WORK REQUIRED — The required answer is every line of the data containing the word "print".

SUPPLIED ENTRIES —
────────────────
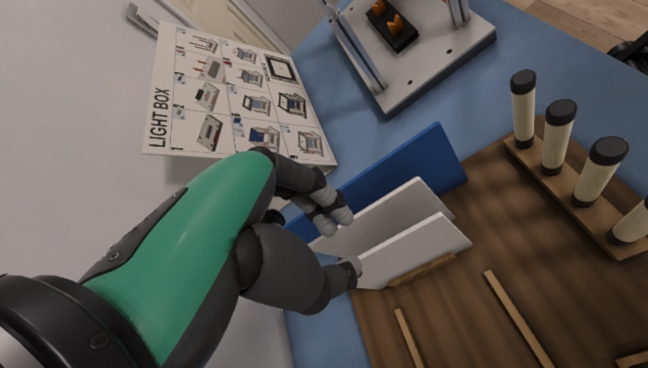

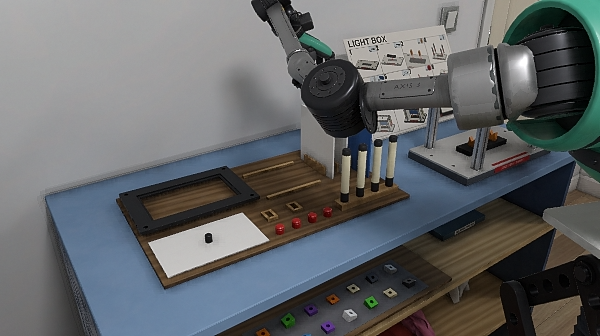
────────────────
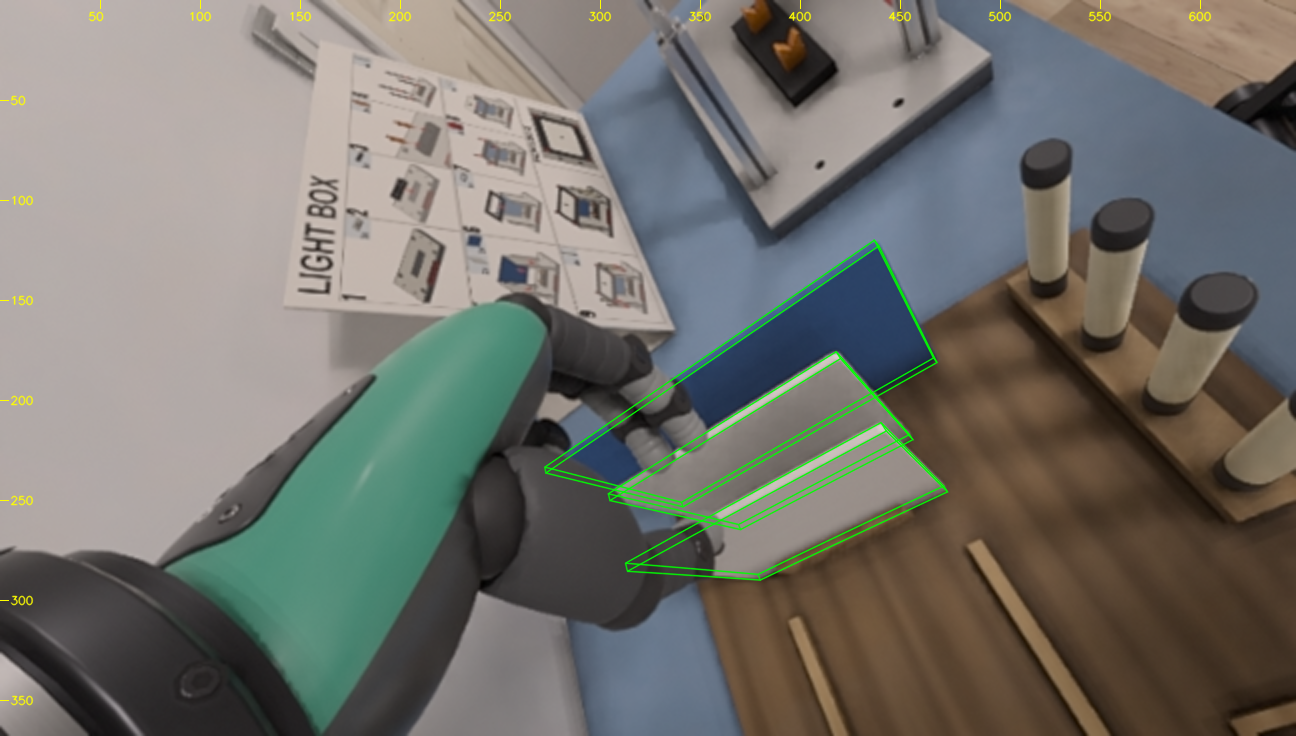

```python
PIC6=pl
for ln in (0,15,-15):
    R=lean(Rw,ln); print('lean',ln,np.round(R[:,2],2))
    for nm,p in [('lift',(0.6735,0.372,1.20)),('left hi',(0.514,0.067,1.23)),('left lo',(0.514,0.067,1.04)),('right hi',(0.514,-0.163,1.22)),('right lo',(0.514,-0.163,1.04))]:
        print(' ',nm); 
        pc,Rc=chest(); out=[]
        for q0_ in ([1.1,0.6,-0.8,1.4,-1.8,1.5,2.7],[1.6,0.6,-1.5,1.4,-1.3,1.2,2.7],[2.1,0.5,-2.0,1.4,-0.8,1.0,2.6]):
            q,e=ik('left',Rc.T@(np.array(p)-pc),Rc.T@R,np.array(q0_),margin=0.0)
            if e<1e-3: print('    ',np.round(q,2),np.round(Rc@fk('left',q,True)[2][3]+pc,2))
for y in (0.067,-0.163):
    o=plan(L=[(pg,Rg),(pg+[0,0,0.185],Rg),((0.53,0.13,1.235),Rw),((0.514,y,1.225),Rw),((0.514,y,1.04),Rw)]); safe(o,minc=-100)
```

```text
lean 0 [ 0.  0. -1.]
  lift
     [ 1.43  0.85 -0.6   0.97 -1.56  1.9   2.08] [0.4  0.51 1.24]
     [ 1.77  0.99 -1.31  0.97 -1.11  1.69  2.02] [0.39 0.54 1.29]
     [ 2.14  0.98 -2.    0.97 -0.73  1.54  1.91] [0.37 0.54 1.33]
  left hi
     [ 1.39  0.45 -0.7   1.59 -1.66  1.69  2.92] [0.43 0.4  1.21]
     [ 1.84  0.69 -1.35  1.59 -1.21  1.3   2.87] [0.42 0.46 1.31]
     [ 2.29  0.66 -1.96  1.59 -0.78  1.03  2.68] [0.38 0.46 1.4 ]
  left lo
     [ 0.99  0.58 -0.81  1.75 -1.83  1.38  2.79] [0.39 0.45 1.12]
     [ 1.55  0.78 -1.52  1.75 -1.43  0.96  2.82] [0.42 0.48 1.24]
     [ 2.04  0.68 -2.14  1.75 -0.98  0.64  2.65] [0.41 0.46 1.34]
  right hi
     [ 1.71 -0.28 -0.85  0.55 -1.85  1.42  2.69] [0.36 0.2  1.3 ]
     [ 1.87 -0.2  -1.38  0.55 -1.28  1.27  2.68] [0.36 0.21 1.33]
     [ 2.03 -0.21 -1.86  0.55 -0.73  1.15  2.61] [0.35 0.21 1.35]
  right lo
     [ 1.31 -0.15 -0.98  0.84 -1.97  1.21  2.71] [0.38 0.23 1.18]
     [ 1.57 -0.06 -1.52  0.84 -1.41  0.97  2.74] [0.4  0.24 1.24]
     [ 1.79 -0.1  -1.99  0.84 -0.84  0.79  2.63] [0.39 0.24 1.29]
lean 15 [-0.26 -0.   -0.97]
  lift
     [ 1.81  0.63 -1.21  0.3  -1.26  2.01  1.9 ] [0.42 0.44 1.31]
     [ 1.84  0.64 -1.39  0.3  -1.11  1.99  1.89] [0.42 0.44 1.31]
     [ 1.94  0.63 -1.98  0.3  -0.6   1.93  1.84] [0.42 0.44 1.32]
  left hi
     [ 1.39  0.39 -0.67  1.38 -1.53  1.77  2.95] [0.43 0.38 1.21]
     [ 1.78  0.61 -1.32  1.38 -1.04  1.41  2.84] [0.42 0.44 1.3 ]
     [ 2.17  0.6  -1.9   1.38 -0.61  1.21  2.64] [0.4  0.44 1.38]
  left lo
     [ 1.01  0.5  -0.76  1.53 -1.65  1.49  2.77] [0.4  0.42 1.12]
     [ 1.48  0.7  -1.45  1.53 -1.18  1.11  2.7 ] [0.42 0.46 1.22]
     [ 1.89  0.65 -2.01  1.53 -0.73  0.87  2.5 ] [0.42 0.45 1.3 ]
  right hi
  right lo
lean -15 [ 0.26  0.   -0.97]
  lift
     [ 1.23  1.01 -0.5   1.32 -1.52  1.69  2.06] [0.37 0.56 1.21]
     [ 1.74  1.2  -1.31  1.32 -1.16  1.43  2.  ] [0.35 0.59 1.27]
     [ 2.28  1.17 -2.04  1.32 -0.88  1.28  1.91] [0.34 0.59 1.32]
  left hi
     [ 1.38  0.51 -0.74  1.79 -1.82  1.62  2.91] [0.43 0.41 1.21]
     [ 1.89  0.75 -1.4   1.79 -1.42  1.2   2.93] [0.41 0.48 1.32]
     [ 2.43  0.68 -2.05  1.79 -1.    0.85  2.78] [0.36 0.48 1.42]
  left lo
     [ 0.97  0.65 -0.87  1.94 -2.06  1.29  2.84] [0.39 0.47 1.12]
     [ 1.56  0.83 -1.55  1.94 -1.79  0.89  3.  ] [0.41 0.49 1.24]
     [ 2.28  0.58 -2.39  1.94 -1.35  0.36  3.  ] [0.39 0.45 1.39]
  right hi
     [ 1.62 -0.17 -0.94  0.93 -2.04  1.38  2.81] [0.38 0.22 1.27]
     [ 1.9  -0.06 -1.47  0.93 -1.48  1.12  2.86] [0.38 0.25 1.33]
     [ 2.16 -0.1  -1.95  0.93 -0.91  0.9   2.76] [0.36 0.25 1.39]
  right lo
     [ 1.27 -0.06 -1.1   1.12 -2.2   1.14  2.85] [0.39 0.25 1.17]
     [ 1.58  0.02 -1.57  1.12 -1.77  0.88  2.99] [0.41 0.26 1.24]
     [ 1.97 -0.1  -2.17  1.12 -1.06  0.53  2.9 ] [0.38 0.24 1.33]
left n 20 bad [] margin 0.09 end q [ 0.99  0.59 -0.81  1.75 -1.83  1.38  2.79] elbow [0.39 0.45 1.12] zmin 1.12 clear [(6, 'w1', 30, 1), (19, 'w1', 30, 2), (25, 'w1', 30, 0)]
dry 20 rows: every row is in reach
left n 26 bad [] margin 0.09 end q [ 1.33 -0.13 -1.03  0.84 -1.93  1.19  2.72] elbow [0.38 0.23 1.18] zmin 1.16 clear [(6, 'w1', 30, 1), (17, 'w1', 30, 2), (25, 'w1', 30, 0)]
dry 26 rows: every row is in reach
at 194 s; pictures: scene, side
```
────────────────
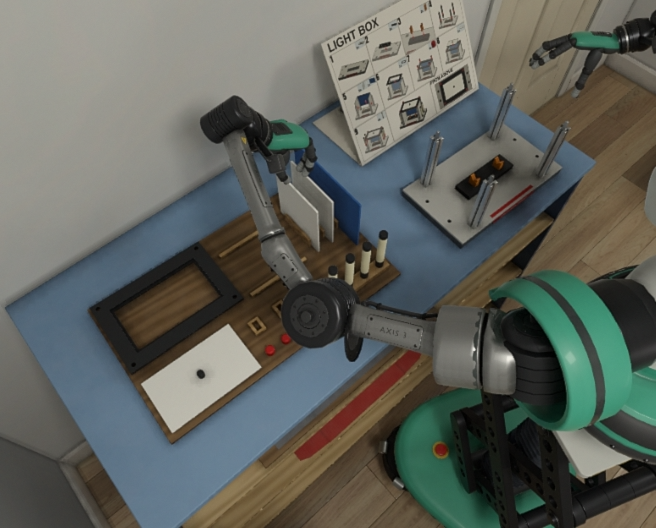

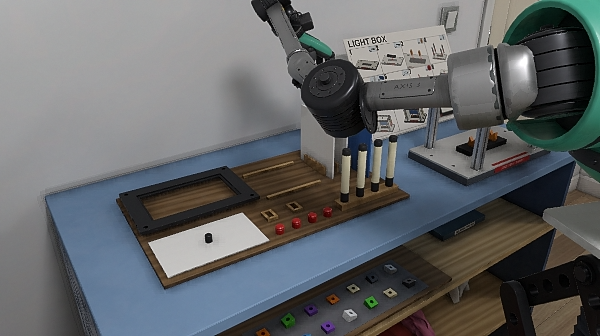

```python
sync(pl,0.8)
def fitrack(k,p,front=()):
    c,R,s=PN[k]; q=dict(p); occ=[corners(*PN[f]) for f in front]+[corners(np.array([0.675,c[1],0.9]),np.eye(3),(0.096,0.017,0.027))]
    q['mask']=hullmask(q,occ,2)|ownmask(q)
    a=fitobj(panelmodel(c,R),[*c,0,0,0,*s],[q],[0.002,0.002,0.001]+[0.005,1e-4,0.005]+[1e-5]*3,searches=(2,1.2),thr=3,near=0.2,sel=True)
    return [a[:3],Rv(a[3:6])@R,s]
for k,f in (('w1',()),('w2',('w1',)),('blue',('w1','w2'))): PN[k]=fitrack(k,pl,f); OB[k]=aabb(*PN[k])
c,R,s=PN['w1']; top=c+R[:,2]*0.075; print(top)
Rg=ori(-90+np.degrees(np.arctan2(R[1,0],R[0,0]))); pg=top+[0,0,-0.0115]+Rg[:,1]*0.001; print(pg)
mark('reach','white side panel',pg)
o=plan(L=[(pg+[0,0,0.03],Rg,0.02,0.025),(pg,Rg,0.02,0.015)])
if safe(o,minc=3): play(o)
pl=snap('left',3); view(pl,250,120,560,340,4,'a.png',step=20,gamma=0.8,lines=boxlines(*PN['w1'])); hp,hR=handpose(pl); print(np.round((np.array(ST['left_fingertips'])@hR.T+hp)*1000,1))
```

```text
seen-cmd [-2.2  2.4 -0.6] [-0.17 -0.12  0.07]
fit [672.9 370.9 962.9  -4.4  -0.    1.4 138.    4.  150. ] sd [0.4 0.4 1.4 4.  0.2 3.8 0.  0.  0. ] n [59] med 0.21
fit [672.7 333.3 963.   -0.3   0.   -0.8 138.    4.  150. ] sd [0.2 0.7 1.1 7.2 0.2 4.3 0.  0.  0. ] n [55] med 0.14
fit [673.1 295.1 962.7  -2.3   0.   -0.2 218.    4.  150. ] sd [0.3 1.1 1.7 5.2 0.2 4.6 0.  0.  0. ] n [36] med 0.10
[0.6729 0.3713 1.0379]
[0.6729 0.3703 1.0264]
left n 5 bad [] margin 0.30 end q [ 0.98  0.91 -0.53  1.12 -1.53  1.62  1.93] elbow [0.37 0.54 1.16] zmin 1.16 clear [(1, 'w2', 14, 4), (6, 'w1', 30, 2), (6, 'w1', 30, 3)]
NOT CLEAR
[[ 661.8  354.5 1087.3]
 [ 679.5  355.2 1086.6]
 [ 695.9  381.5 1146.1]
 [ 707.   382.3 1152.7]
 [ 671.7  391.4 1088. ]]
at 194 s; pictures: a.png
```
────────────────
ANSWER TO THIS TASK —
    R=lean(Rw,ln); print('lean',ln,np.round(R[:,2],2))
        print(' ',nm); 
            if e<1e-3: print('    ',np.round(q,2),np.round(Rc@fk('left',q,True)[2][3]+pc,2))
c,R,s=PN['w1']; top=c+R[:,2]*0.075; print(top)
Rg=ori(-90+np.degrees(np.arctan2(R[1,0],R[0,0]))); pg=top+[0,0,-0.0115]+Rg[:,1]*0.001; print(pg)
pl=snap('left',3); view(pl,250,120,560,340,4,'a.png',step=20,gamma=0.8,lines=boxlines(*PN['w1'])); hp,hR=handpose(pl); print(np.round((np.array(ST['left_fingertips'])@hR.T+hp)*1000,1))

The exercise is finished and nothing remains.